Volviendo a las dos respuestas ensayadas más arriba para un mismo problema, vale mencionar otra reflexión interesante de Stiglitz:
Si miramos más allá de los votantes de Estados Unidos y Europa que están sufriendo a causa de la desindustrialización, la realidad es que China no es la mina de oro que alguna vez era para las corporaciones norteamericanas. En tanto las firmas chinas se han vuelto más competitivas, los salarios y los estándares ambientales en China han aumentado. Mientras tanto, China se ha demorado en abrir sus mercados financieros, para disgusto de los inversores de Wall Street. Irónicamente, mientras que Trump dice estar velando por los trabajadores industriales estadounidenses, el verdadero ganador de las negociaciones ‘exitosas’ -que obligarían a China a abrir más sus mercados a los seguros y otras actividades financieras- quizá sea Wall Street.
Amén de que los salarios chinos promedio continúan siendo alrededor de un cuarto de los norteamericanos, el señalamiento de Stiglitz es esencialmente correcto sólo que vale más como identificación de una contradicción en movimiento que como final de película espoileado. El panorama abierto excede las soluciones binarias. Y justamente aquí es cuando las cosas se ponen más difíciles de preveer: China no parece tan fácil de doblegar y los «votantes que sufren» son quienes deben legitimar al Estado y otorgan al formato proteccionista comercial un carácter necesario.

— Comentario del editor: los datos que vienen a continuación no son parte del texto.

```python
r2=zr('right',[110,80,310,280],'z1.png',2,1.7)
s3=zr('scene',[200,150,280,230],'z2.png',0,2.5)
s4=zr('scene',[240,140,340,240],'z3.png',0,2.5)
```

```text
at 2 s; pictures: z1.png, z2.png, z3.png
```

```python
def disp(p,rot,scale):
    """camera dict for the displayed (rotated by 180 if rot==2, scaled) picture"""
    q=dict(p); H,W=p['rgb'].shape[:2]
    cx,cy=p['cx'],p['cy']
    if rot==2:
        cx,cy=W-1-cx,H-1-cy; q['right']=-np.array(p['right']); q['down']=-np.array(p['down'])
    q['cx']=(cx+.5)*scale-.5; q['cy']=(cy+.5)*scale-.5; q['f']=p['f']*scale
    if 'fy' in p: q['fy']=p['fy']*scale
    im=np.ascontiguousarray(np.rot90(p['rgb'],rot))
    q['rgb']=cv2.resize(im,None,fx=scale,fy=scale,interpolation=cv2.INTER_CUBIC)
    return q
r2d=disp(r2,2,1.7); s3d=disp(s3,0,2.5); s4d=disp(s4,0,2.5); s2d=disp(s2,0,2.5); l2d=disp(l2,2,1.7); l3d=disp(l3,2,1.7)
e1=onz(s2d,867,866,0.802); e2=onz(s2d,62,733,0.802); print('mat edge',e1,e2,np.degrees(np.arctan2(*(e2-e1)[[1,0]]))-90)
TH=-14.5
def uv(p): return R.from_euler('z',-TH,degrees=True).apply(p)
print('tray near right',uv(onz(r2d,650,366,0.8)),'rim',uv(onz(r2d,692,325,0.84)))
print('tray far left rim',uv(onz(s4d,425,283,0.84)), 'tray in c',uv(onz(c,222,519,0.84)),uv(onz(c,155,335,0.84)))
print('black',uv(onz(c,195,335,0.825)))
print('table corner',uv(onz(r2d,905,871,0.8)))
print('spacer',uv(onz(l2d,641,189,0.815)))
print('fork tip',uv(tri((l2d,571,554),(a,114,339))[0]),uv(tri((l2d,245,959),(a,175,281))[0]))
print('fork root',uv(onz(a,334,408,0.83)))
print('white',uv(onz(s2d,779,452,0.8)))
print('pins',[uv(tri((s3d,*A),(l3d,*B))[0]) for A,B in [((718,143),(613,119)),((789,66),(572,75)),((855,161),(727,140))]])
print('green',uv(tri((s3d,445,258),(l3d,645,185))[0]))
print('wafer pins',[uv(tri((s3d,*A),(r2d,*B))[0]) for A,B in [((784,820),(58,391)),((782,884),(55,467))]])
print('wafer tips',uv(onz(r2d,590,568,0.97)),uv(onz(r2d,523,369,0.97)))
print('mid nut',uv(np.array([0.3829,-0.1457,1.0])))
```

El carácter necesario de la forma (o la fuerza de lo aparente)
El asunto dista de quedar resuelto al distinguir los aspectos asociados a la forma de aquellos relacionados con el contenido, como si los primeros pudieran relegarse al lugar de simple engaño. Para tratar este asunto novedoso, complejo y bastante paradójico es que aludimos -de una manera un tanto metafórica- a la condición ineludible de la forma sin la cual el contenido no es capaz de ver la luz. Dicho en términos más prosaicos, sucede que un nacionalismo económico más agresivo necesita del «consenso nacional» que es lo que vino a tratar de recuperar Trump y a lo que dedica gran parte del discurso proteccionista con el fin supuesto de la reindustrialización norteamericana. Quizás la dificultad para armonizar la respuesta doble que arroja una misma serie de preguntas, constituya la paradoja más apremiante de nuestro tiempo. A ella buscan responder de algún modo desde Trump hasta quienes ubicándose abiertamente en el campo de la «globalización» sugieren explícitamente la necesidad de «reformarla».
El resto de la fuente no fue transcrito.